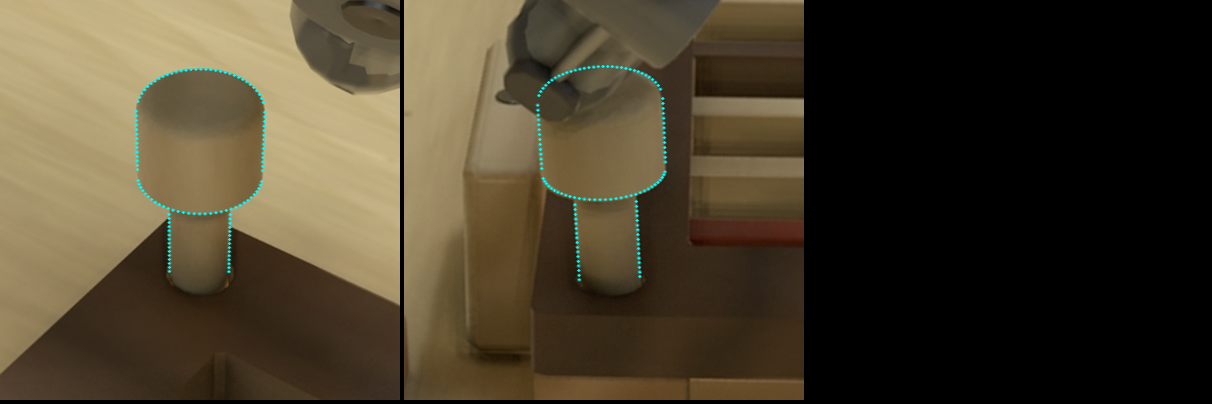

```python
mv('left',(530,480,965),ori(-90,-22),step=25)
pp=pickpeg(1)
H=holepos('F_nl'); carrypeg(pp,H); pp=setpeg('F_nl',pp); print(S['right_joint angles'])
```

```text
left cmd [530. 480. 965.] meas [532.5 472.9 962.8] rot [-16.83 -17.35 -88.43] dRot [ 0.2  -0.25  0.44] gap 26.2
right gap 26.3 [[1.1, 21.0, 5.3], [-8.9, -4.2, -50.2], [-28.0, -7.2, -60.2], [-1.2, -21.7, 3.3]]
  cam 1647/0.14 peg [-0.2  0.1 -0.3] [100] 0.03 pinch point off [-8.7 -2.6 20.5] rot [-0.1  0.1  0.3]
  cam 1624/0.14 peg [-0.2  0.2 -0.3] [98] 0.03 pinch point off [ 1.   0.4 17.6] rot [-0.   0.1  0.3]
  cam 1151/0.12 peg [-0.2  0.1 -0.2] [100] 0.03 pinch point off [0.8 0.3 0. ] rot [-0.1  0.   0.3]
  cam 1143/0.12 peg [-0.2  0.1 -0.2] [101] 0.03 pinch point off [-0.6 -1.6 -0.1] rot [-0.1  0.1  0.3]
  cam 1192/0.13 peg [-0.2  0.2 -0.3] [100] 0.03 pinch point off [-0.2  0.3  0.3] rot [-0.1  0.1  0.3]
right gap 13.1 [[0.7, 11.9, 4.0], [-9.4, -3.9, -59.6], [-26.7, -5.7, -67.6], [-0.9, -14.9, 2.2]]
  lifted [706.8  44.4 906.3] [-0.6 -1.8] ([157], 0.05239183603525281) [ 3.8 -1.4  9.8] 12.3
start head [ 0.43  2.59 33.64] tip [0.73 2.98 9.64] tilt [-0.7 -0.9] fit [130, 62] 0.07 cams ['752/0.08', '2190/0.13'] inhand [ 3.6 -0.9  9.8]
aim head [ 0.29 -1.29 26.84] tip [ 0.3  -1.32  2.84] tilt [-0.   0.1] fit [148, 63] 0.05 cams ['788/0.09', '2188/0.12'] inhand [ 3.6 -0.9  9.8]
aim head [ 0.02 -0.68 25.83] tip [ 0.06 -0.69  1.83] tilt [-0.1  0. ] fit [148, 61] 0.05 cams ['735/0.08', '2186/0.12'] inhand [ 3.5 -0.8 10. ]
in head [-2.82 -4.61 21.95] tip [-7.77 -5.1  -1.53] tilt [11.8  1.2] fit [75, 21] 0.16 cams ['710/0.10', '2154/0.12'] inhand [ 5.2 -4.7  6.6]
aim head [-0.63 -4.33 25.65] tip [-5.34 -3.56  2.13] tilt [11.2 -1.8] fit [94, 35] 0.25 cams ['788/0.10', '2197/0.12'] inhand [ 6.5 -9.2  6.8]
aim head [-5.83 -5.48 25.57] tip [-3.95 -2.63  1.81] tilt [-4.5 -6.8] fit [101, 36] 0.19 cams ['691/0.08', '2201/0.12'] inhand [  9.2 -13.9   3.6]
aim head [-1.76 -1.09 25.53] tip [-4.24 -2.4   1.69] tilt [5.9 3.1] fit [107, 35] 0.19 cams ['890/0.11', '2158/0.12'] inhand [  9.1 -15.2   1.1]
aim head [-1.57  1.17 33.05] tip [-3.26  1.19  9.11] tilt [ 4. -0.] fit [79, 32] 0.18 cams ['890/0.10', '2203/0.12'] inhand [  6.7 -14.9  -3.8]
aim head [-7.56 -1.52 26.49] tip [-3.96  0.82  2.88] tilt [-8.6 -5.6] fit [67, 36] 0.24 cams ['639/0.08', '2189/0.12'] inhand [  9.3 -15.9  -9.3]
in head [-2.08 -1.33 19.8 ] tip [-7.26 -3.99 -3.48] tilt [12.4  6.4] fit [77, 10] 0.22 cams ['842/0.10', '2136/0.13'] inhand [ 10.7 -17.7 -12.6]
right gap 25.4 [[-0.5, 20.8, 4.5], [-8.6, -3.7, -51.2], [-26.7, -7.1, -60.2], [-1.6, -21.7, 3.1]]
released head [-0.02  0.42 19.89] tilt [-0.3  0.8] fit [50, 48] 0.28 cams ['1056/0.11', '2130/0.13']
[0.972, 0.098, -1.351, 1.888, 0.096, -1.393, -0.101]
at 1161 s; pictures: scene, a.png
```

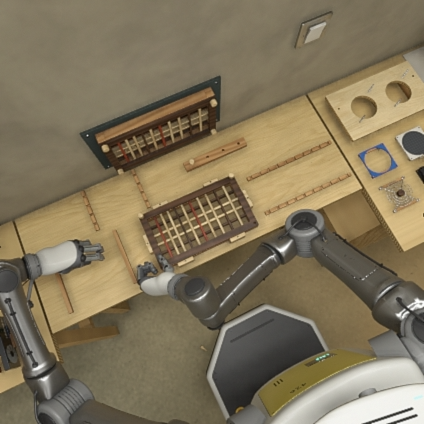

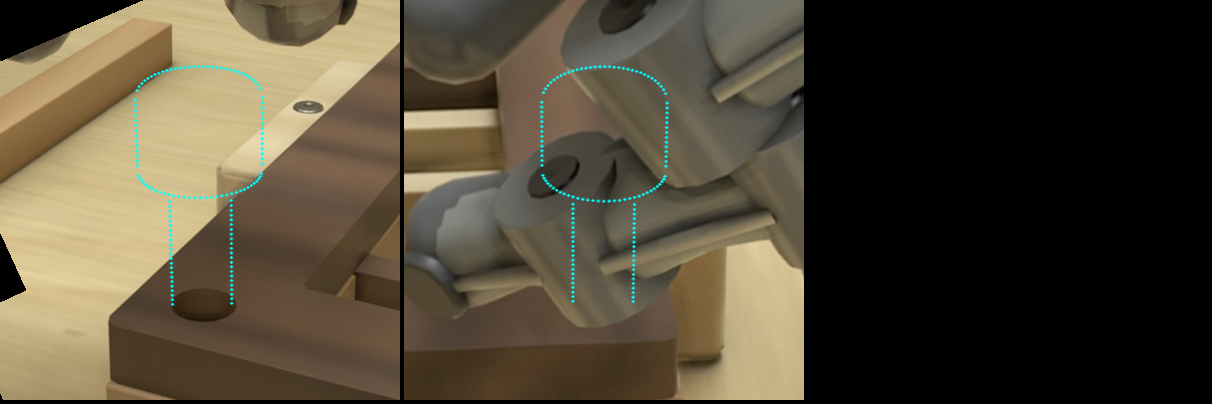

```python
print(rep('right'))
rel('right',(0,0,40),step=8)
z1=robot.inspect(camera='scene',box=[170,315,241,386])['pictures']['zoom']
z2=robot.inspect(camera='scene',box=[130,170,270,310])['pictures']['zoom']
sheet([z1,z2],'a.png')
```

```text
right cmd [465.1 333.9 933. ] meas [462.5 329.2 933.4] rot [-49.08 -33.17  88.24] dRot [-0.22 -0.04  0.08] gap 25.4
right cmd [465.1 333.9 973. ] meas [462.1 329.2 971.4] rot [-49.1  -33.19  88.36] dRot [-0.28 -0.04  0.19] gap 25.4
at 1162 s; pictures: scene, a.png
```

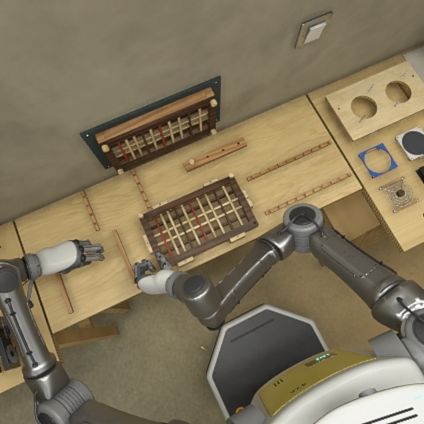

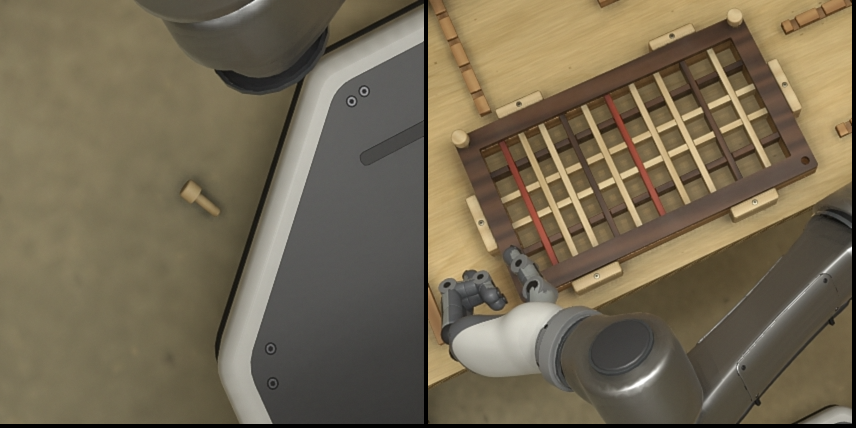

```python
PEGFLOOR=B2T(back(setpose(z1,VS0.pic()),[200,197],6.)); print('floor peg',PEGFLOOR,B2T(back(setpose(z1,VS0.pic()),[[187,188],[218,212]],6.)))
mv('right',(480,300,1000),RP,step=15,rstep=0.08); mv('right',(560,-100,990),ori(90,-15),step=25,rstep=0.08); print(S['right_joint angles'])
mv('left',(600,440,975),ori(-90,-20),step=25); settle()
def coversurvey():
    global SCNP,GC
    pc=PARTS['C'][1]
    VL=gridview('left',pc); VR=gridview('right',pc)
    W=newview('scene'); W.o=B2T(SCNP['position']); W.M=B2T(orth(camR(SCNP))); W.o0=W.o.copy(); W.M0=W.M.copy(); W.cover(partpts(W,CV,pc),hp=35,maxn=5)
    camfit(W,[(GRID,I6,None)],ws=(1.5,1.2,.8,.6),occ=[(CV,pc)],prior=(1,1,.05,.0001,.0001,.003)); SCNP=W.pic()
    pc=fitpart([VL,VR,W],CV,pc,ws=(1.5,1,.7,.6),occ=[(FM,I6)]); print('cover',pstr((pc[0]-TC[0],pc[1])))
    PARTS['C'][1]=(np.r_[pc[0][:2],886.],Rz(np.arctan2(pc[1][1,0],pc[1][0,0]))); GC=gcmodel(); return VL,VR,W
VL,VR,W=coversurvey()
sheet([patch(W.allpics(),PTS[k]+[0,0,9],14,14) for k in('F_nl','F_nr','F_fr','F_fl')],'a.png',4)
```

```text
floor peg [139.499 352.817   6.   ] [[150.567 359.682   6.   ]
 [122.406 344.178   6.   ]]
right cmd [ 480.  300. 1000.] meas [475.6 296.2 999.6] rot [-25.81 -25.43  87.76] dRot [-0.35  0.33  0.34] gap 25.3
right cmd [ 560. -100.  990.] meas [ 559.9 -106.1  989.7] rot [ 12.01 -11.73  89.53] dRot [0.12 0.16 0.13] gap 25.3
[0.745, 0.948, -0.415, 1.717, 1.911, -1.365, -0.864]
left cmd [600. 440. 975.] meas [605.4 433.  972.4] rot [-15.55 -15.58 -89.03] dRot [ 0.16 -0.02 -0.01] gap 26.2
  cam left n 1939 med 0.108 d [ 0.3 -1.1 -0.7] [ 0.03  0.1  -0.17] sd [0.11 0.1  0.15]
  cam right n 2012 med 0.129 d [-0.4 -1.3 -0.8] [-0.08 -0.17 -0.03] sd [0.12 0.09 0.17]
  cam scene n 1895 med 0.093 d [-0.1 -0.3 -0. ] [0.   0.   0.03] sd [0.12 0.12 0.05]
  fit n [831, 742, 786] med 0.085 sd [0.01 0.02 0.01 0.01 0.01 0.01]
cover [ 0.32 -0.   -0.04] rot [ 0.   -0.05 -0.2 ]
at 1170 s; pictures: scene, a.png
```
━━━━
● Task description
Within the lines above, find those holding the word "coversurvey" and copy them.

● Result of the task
def coversurvey():
VL,VR,W=coversurvey()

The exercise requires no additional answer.